Seven of the disciples, including John, went fishing one evening, but they had no success. That next morning, Jesus was standing on the shore, but they were unaware that it was Him. Jesus instructed them to cast the net on the right side of the boat, and they did. Miraculously, they caught so many fish that they were unable to haul it into the boat. Right then, John knew that it was the Lord. John was once again an eyewitness to one of Jesus’ great miracles.
The job of an eyewitness is to give a testimony. In a courtroom, witnesses are called before the judge and jury to tell what they have seen and heard. It is their responsibility to give an accurate and truthful account of what they witnessed so that others may know the evidence and judge rightly a person’s innocence or guilt. As an eyewitness of Christ Jesus, it was John’s responsibility to testify to others what Jesus said and did, and this is what John tells us He is doing in all of his writings. At the end of the Gospel of John, he attaches his name writing, “This is the disciple [that is, the disciple whom Jesus loved, John] who is bearing witness about these things, and who has written these things, and we know that his testimony is true” (Jn 21:24). John, and those who helped him put what he saw and heard down on paper, assure us that he was an eyewitness and that what he has testified to is truthful.
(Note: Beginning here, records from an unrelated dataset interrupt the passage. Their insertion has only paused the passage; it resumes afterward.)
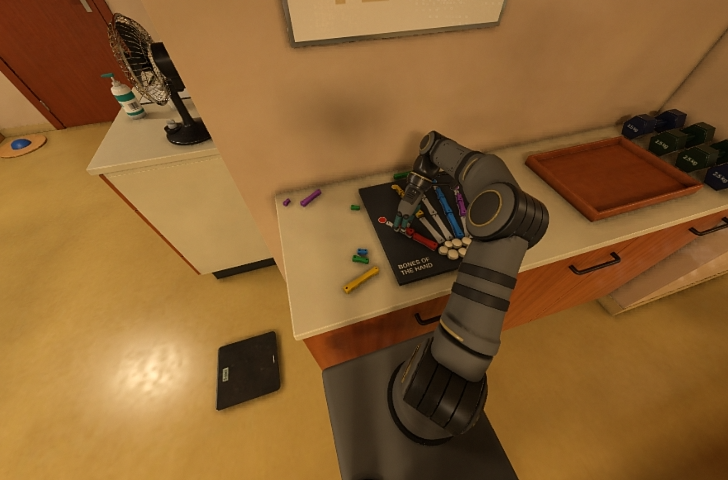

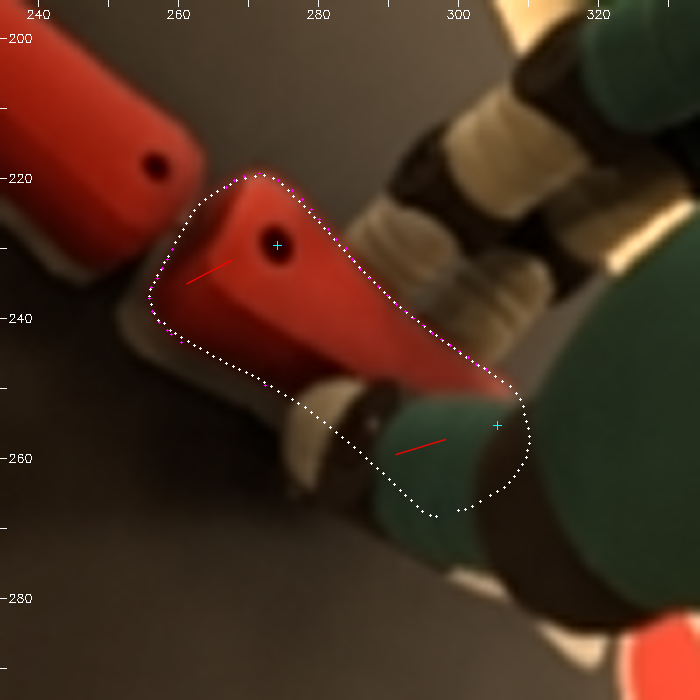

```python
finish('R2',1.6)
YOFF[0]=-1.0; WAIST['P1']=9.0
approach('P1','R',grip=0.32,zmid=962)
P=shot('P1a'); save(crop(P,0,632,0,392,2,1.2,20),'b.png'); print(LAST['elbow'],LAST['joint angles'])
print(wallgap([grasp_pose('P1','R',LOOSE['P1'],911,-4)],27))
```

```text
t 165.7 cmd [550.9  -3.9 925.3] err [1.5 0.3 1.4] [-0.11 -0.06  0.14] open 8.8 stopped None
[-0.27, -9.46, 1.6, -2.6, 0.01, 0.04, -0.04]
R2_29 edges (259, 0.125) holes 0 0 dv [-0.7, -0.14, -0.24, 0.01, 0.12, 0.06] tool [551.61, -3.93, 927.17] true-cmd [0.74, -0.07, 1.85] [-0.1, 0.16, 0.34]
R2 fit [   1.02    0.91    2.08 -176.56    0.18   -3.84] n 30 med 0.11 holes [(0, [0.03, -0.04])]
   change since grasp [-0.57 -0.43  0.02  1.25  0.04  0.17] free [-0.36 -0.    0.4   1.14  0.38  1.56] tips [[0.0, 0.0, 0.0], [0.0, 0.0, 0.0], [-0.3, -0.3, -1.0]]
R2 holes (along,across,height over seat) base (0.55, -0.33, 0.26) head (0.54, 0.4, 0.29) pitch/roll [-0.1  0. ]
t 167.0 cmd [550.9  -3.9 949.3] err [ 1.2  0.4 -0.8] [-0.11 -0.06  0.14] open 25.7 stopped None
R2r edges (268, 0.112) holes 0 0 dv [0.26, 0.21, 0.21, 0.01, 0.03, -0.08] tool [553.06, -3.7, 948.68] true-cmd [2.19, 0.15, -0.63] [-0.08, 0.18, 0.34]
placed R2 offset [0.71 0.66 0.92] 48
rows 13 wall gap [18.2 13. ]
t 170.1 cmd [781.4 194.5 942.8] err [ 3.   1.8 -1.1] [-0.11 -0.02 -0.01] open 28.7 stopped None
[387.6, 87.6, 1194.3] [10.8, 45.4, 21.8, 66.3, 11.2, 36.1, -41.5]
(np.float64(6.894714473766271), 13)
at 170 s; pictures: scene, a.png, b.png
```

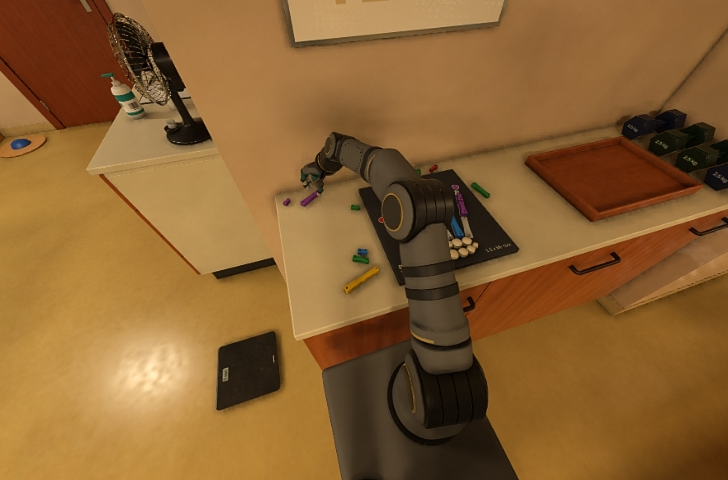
In 1 John, the apostle again explains that he was an observer of Christ, the second person of the Trinity who was from the beginning. John heard the Almighty God speak, he saw the eternal God with his own eyes, he touched the Incarnate God with his own hands. And it is about this God, Jesus, that he writes about. In the book of Revelation, John testifies to the revelation of Jesus Christ, the revelation that was made known to him by and angel. Everything that John wrote was a testimony of what He saw and heard. Everything he wrote was about Jesus.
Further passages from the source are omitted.